Our existing strong international go-to-market presence coupled with our growing partnerships is contributing to our strong growth globally. The EMEA region grew 30% year-over-year and represented 12% of our total revenue.
APAC grew 15% year-over-year and represented the remaining 6%. Moving to our business unit breakdown.
Customer engagement revenues, which represented 81% of our total revenue in Q4, totaled $420 million, a 16% increase compared to the same quarter last year. CXone remains the primary growth driver of our continued top-line growth and customer engagement.
Revenues from financial crime and compliance, which represented 19% of our total revenue in Q4 and totaled $95 million, exhibited accelerated growth in each quarter of 2021 to a record of 24% growth year-over-year. NICE is well positioned financially for continued success, increasing our top-line revenue growth by expanding our market share while simultaneously reporting industry-leading profitability and a healthy cash flow from our operations.
Our gross profit grew to a record $376 million in the fourth quarter of 2021 compared to $317 million for the fourth quarter of 2020. Gross margin increased to a record 73% compared to 72.2% in Q4 last year.
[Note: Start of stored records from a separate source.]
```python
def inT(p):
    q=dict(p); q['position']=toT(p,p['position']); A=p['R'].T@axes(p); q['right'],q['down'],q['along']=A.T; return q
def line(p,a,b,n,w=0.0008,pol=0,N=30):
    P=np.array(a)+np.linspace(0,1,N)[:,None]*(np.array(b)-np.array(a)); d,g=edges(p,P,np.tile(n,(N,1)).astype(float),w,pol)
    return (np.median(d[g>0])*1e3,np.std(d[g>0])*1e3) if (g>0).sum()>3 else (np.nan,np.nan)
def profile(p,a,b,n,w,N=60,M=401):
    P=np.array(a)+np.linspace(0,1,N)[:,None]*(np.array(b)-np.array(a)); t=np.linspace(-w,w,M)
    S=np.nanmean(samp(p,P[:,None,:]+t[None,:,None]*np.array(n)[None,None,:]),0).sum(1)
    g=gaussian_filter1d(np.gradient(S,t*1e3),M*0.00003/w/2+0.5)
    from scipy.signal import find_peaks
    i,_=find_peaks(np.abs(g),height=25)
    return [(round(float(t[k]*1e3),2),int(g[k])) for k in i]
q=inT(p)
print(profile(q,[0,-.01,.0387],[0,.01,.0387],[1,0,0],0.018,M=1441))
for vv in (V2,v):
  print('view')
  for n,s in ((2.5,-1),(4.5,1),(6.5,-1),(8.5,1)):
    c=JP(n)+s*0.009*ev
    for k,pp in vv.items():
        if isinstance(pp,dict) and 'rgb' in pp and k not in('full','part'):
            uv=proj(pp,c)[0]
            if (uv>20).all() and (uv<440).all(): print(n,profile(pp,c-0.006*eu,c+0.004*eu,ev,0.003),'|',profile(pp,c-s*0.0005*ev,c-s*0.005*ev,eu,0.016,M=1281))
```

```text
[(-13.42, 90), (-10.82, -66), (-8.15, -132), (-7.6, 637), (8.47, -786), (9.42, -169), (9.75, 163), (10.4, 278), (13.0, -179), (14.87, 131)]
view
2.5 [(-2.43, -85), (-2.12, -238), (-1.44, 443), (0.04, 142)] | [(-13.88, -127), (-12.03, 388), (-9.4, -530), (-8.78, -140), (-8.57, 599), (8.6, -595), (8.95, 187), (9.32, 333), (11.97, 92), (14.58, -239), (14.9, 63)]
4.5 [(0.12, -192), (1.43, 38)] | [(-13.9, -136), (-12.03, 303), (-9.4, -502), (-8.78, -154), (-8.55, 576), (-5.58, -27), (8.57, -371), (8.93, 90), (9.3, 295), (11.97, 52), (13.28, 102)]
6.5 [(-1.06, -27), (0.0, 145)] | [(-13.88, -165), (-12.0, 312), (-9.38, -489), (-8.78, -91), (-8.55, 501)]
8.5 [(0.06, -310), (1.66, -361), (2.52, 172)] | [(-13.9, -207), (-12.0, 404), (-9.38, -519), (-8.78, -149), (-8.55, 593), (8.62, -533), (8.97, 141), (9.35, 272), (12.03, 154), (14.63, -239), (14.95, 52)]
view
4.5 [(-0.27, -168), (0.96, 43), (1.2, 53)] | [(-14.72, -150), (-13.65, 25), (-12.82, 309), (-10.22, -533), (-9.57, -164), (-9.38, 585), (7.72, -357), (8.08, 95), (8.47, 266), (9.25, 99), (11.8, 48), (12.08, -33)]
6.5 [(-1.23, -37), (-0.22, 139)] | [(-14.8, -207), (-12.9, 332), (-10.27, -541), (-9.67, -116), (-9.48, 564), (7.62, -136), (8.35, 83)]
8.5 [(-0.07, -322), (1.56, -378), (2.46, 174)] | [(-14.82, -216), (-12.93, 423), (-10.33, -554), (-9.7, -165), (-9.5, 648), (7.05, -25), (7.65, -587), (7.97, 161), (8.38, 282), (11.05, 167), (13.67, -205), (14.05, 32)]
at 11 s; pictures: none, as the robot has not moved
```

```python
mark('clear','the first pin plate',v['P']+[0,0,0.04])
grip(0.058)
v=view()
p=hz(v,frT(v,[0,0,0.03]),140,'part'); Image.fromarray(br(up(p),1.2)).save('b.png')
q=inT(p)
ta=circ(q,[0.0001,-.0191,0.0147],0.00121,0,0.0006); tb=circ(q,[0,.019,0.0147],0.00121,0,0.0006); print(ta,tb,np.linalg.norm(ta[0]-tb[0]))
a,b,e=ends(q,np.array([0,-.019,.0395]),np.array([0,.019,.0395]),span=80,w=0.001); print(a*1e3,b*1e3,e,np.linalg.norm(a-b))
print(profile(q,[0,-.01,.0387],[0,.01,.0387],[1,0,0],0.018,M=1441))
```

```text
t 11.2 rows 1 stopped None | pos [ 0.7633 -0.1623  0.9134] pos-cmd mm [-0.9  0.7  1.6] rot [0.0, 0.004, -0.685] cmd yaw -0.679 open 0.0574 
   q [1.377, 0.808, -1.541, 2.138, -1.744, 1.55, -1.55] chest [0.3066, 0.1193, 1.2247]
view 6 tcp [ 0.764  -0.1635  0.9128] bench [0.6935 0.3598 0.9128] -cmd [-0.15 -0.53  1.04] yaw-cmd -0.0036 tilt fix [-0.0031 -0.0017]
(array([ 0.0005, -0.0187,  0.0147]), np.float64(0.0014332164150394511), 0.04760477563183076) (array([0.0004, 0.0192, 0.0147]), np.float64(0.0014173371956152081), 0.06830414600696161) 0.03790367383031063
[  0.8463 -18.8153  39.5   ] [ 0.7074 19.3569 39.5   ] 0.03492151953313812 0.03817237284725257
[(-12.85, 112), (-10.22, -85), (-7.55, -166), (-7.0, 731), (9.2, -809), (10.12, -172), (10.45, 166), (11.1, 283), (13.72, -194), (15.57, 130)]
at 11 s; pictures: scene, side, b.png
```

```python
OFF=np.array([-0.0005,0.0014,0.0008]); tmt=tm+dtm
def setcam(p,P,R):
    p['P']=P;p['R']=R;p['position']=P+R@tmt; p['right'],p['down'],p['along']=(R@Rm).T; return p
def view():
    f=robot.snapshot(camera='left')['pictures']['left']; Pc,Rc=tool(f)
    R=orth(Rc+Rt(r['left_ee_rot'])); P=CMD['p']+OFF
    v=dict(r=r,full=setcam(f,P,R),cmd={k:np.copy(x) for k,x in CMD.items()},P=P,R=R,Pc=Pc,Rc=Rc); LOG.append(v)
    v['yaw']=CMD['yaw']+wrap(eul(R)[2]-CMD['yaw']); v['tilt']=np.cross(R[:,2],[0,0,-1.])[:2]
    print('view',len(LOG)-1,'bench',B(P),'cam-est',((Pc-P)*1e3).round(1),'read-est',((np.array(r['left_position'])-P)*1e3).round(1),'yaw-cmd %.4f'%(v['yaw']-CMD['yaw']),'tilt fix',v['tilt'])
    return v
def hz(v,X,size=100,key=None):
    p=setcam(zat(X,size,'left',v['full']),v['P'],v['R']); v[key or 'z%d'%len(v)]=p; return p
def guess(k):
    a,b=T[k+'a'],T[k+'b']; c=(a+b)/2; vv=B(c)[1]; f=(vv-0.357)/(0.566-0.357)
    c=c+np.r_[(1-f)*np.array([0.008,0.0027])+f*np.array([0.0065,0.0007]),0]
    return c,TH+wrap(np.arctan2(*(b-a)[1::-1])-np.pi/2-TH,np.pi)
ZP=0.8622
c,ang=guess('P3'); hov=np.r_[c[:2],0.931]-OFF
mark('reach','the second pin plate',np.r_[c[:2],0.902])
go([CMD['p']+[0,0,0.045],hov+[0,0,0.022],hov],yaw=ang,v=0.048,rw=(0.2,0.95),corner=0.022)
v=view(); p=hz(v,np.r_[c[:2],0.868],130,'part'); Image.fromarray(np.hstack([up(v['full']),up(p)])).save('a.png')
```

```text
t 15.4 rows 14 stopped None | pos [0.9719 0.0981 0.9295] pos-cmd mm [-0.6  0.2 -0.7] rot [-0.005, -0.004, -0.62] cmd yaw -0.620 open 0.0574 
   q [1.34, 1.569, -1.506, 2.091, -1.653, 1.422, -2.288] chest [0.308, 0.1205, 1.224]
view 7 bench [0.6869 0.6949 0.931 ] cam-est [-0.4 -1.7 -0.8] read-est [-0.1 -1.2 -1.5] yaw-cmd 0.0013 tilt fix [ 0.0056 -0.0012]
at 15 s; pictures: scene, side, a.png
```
The increase in gross margin in the quarter was mainly attributed to an increase of 191 basis points in the product gross margin and a 57 basis point increase in the cloud margin, which reached a record 68.2% gross margin in Q4. In Q4, operating income increased by 11% year-over-year to $146 million compared to $132 million in Q4 2020 and operating margin was 28.2%.
Earnings per share for the fourth quarter totaled a record $1.73, an increase of 7% compared to Q4 last year. We experienced another strong quarter in operating cash flow, which totaled $113 million in Q4.
Total cash and investments at the end of December totaled $1.425 billion. Our debt, net of a hedge instrument, was $532 million, resulting in net cash and investments of $893 million.
Our strong cash flow generation and healthy balance sheet continue to allow us to capitalize on synergistic strategic acquisitions that are consistent with our cloud and digital growth strategy and capital allocation plans. As we step into 2022, we expect our momentum to continue with double-digit growth on both the top-line and bottom line and cloud revenue growth of 27% or greater.
Operating margin is expected to increase for 2022. Our tax rate for 2022 is expected to be in a range of 21% to 22%.
I will conclude my remarks with guidance. For the first quarter of 2022, we expect total revenue to be in the range of $505 million to $515 million.
We expect the first quarter 2022 fully diluted earnings per share to be in a range of $1.65 to $1.75. For the full year 2022, we expect total revenue to be in the range of $2.140 billion to $2.160 billion, representing 12% growth at the midpoint compared to full year 2021.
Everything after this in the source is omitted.